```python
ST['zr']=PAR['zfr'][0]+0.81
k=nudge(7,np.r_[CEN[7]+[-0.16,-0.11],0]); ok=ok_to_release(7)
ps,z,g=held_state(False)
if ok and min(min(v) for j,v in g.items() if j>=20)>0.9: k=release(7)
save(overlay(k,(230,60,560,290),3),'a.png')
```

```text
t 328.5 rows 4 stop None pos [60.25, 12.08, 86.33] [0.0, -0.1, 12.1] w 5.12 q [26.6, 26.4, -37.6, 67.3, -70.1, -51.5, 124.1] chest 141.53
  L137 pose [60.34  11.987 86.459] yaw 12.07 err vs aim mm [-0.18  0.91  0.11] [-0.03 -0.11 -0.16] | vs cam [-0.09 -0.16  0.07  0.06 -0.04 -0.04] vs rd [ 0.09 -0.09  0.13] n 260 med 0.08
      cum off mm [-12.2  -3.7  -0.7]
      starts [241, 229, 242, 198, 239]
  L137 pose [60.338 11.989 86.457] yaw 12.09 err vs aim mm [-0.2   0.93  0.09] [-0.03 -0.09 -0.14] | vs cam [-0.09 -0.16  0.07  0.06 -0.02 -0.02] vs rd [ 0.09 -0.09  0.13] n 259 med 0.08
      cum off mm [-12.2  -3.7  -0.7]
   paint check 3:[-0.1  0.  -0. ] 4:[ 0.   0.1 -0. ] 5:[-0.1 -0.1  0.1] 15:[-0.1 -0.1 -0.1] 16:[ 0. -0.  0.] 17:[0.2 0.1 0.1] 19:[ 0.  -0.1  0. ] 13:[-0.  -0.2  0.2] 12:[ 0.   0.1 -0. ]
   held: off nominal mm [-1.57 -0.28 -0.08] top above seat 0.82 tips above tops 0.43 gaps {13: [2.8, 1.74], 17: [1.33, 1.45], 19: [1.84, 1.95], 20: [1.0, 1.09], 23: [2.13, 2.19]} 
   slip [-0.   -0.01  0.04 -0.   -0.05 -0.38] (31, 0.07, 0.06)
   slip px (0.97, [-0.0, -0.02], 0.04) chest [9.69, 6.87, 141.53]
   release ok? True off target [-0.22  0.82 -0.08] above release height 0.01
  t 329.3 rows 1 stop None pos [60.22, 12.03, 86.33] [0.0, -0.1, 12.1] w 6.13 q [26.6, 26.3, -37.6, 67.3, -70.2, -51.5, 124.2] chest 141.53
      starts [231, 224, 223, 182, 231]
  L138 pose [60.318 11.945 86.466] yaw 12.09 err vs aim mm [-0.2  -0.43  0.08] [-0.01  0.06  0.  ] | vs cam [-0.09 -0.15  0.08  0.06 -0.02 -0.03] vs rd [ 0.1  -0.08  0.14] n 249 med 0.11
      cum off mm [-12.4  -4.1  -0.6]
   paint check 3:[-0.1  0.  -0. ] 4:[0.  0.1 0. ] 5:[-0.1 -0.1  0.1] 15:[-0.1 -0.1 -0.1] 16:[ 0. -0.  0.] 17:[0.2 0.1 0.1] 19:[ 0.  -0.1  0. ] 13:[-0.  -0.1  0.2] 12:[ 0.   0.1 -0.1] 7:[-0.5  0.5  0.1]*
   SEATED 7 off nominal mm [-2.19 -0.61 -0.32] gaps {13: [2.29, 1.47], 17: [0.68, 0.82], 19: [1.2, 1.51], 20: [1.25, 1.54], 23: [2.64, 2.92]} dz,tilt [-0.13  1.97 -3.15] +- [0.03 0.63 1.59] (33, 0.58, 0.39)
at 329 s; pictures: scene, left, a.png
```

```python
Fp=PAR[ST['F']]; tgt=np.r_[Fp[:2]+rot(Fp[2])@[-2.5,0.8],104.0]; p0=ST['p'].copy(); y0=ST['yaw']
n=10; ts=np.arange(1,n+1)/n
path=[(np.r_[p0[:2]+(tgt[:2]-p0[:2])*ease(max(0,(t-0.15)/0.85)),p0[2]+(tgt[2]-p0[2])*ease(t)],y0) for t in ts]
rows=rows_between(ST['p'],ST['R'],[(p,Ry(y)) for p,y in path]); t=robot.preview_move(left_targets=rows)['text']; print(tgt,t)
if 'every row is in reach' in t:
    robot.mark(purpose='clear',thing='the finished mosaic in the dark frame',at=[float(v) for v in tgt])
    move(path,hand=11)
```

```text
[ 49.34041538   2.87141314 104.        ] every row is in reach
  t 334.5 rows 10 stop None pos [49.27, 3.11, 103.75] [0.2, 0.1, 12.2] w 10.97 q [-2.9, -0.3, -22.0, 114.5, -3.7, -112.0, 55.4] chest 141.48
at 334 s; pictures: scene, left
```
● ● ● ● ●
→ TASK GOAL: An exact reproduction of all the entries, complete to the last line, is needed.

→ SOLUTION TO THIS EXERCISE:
```python
ST['zr']=PAR['zfr'][0]+0.81
k=nudge(7,np.r_[CEN[7]+[-0.16,-0.11],0]); ok=ok_to_release(7)
ps,z,g=held_state(False)
if ok and min(min(v) for j,v in g.items() if j>=20)>0.9: k=release(7)
save(overlay(k,(230,60,560,290),3),'a.png')
```

```text
t 328.5 rows 4 stop None pos [60.25, 12.08, 86.33] [0.0, -0.1, 12.1] w 5.12 q [26.6, 26.4, -37.6, 67.3, -70.1, -51.5, 124.1] chest 141.53
  L137 pose [60.34  11.987 86.459] yaw 12.07 err vs aim mm [-0.18  0.91  0.11] [-0.03 -0.11 -0.16] | vs cam [-0.09 -0.16  0.07  0.06 -0.04 -0.04] vs rd [ 0.09 -0.09  0.13] n 260 med 0.08
      cum off mm [-12.2  -3.7  -0.7]
      starts [241, 229, 242, 198, 239]
  L137 pose [60.338 11.989 86.457] yaw 12.09 err vs aim mm [-0.2   0.93  0.09] [-0.03 -0.09 -0.14] | vs cam [-0.09 -0.16  0.07  0.06 -0.02 -0.02] vs rd [ 0.09 -0.09  0.13] n 259 med 0.08
      cum off mm [-12.2  -3.7  -0.7]
   paint check 3:[-0.1  0.  -0. ] 4:[ 0.   0.1 -0. ] 5:[-0.1 -0.1  0.1] 15:[-0.1 -0.1 -0.1] 16:[ 0. -0.  0.] 17:[0.2 0.1 0.1] 19:[ 0.  -0.1  0. ] 13:[-0.  -0.2  0.2] 12:[ 0.   0.1 -0. ]
   held: off nominal mm [-1.57 -0.28 -0.08] top above seat 0.82 tips above tops 0.43 gaps {13: [2.8, 1.74], 17: [1.33, 1.45], 19: [1.84, 1.95], 20: [1.0, 1.09], 23: [2.13, 2.19]} 
   slip [-0.   -0.01  0.04 -0.   -0.05 -0.38] (31, 0.07, 0.06)
   slip px (0.97, [-0.0, -0.02], 0.04) chest [9.69, 6.87, 141.53]
   release ok? True off target [-0.22  0.82 -0.08] above release height 0.01
  t 329.3 rows 1 stop None pos [60.22, 12.03, 86.33] [0.0, -0.1, 12.1] w 6.13 q [26.6, 26.3, -37.6, 67.3, -70.2, -51.5, 124.2] chest 141.53
      starts [231, 224, 223, 182, 231]
  L138 pose [60.318 11.945 86.466] yaw 12.09 err vs aim mm [-0.2  -0.43  0.08] [-0.01  0.06  0.  ] | vs cam [-0.09 -0.15  0.08  0.06 -0.02 -0.03] vs rd [ 0.1  -0.08  0.14] n 249 med 0.11
      cum off mm [-12.4  -4.1  -0.6]
   paint check 3:[-0.1  0.  -0. ] 4:[0.  0.1 0. ] 5:[-0.1 -0.1  0.1] 15:[-0.1 -0.1 -0.1] 16:[ 0. -0.  0.] 17:[0.2 0.1 0.1] 19:[ 0.  -0.1  0. ] 13:[-0.  -0.1  0.2] 12:[ 0.   0.1 -0.1] 7:[-0.5  0.5  0.1]*
   SEATED 7 off nominal mm [-2.19 -0.61 -0.32] gaps {13: [2.29, 1.47], 17: [0.68, 0.82], 19: [1.2, 1.51], 20: [1.25, 1.54], 23: [2.64, 2.92]} dz,tilt [-0.13  1.97 -3.15] +- [0.03 0.63 1.59] (33, 0.58, 0.39)
at 329 s; pictures: scene, left, a.png
```

```python
Fp=PAR[ST['F']]; tgt=np.r_[Fp[:2]+rot(Fp[2])@[-2.5,0.8],104.0]; p0=ST['p'].copy(); y0=ST['yaw']
n=10; ts=np.arange(1,n+1)/n
path=[(np.r_[p0[:2]+(tgt[:2]-p0[:2])*ease(max(0,(t-0.15)/0.85)),p0[2]+(tgt[2]-p0[2])*ease(t)],y0) for t in ts]
rows=rows_between(ST['p'],ST['R'],[(p,Ry(y)) for p,y in path]); t=robot.preview_move(left_targets=rows)['text']; print(tgt,t)
if 'every row is in reach' in t:
    robot.mark(purpose='clear',thing='the finished mosaic in the dark frame',at=[float(v) for v in tgt])
    move(path,hand=11)
```

```text
[ 49.34041538   2.87141314 104.        ] every row is in reach
  t 334.5 rows 10 stop None pos [49.27, 3.11, 103.75] [0.2, 0.1, 12.2] w 10.97 q [-2.9, -0.3, -22.0, 114.5, -3.7, -112.0, 55.4] chest 141.48
at 334 s; pictures: scene, left
```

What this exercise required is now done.